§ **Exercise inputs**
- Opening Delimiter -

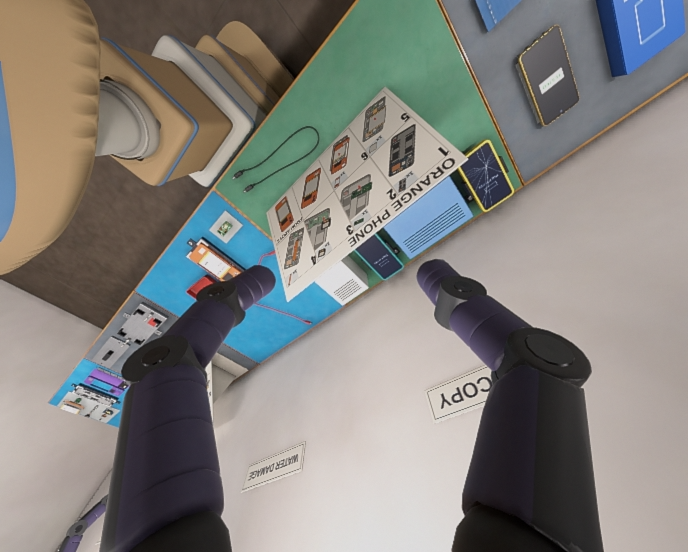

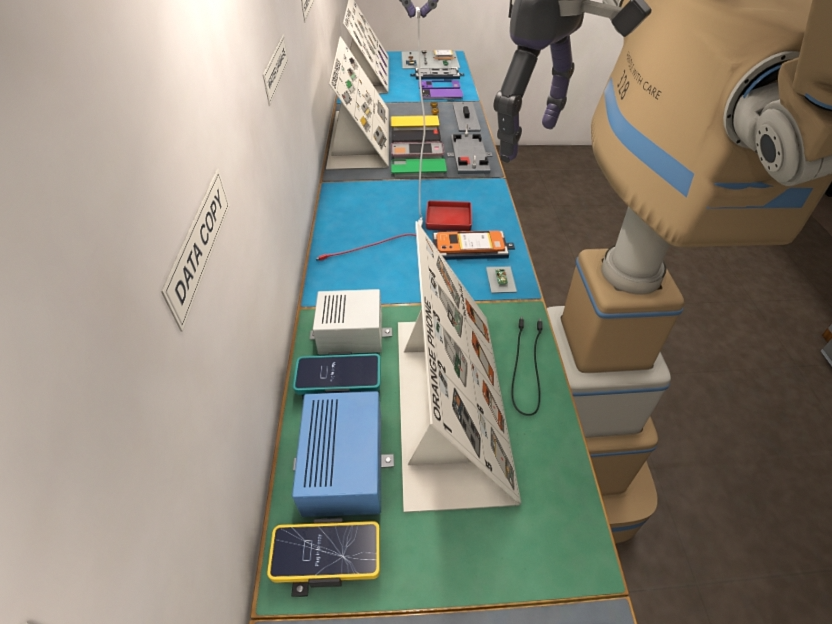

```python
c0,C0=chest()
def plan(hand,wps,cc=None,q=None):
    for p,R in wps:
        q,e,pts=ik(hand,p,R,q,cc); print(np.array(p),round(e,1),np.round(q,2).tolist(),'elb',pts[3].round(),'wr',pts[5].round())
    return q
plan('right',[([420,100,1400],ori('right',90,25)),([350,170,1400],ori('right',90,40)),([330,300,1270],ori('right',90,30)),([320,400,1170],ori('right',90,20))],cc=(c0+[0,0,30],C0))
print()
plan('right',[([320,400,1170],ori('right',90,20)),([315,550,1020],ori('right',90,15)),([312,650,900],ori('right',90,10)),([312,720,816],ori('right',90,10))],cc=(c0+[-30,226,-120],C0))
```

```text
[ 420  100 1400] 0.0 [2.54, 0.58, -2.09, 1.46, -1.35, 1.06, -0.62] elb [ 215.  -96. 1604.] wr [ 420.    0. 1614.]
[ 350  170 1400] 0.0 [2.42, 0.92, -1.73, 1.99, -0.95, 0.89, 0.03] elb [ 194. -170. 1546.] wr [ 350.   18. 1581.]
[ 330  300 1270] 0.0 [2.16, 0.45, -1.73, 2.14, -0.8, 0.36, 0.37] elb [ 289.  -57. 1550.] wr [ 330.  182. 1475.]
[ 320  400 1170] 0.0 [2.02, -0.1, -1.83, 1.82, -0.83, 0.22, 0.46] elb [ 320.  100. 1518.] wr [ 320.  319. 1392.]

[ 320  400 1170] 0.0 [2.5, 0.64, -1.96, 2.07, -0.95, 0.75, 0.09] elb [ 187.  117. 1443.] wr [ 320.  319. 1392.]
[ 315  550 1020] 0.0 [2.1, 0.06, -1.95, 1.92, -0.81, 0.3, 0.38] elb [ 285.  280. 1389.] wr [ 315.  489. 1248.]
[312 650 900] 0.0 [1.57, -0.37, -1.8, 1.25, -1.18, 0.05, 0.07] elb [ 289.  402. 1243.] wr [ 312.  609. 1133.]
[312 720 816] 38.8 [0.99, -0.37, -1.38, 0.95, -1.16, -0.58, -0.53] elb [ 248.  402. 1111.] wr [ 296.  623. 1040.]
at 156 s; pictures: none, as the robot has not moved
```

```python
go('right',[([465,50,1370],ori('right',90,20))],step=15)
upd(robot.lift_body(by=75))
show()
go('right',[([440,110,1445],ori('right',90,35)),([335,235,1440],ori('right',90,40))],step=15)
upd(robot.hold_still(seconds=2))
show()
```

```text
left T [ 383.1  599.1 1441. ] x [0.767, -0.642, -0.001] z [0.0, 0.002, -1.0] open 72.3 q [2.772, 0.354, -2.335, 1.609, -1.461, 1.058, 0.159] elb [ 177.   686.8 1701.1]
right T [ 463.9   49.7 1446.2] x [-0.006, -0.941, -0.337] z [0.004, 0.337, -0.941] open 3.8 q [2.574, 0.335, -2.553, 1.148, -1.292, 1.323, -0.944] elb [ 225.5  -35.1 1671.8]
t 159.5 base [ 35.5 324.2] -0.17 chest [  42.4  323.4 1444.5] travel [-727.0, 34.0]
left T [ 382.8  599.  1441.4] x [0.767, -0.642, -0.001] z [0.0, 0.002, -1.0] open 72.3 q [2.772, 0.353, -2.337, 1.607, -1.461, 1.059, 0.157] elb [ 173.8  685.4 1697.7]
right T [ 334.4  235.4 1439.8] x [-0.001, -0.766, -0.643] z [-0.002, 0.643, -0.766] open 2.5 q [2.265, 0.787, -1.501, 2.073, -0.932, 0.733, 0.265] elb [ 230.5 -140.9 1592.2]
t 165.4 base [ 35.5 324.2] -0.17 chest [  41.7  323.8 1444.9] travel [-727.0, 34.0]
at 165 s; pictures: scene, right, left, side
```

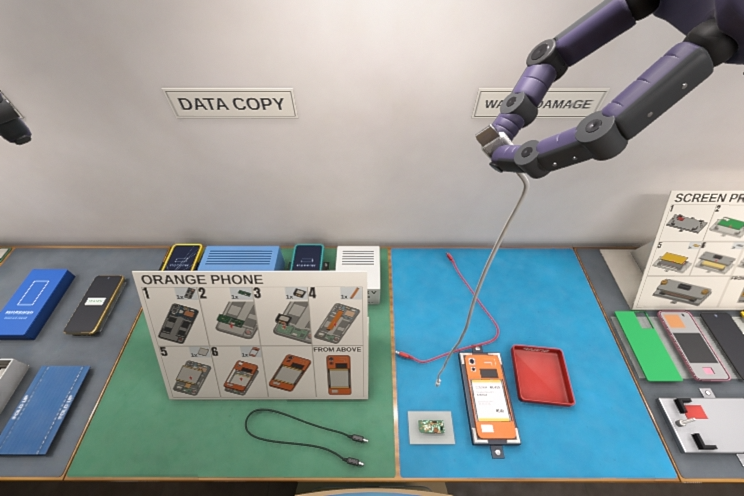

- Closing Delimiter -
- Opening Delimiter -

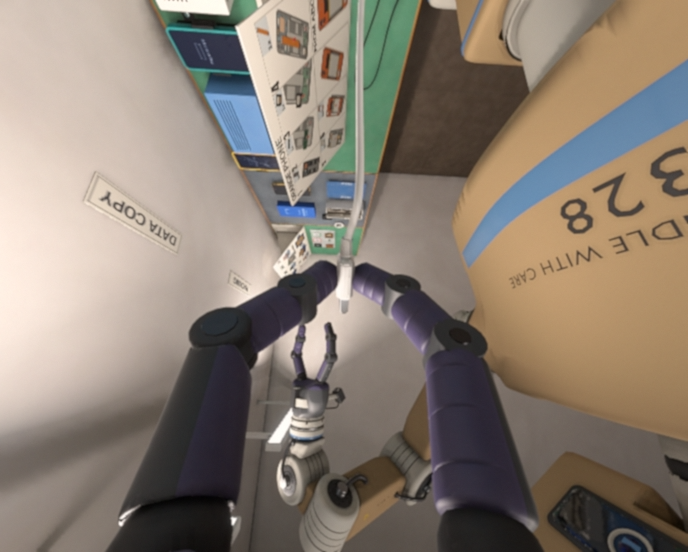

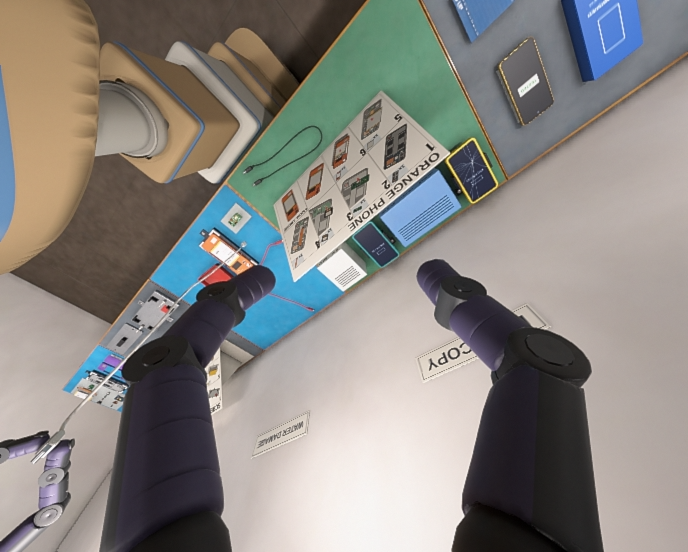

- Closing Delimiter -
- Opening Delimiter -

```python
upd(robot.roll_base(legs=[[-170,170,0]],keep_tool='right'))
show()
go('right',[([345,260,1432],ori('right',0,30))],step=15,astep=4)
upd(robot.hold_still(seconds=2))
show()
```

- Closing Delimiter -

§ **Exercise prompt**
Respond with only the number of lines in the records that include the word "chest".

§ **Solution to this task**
3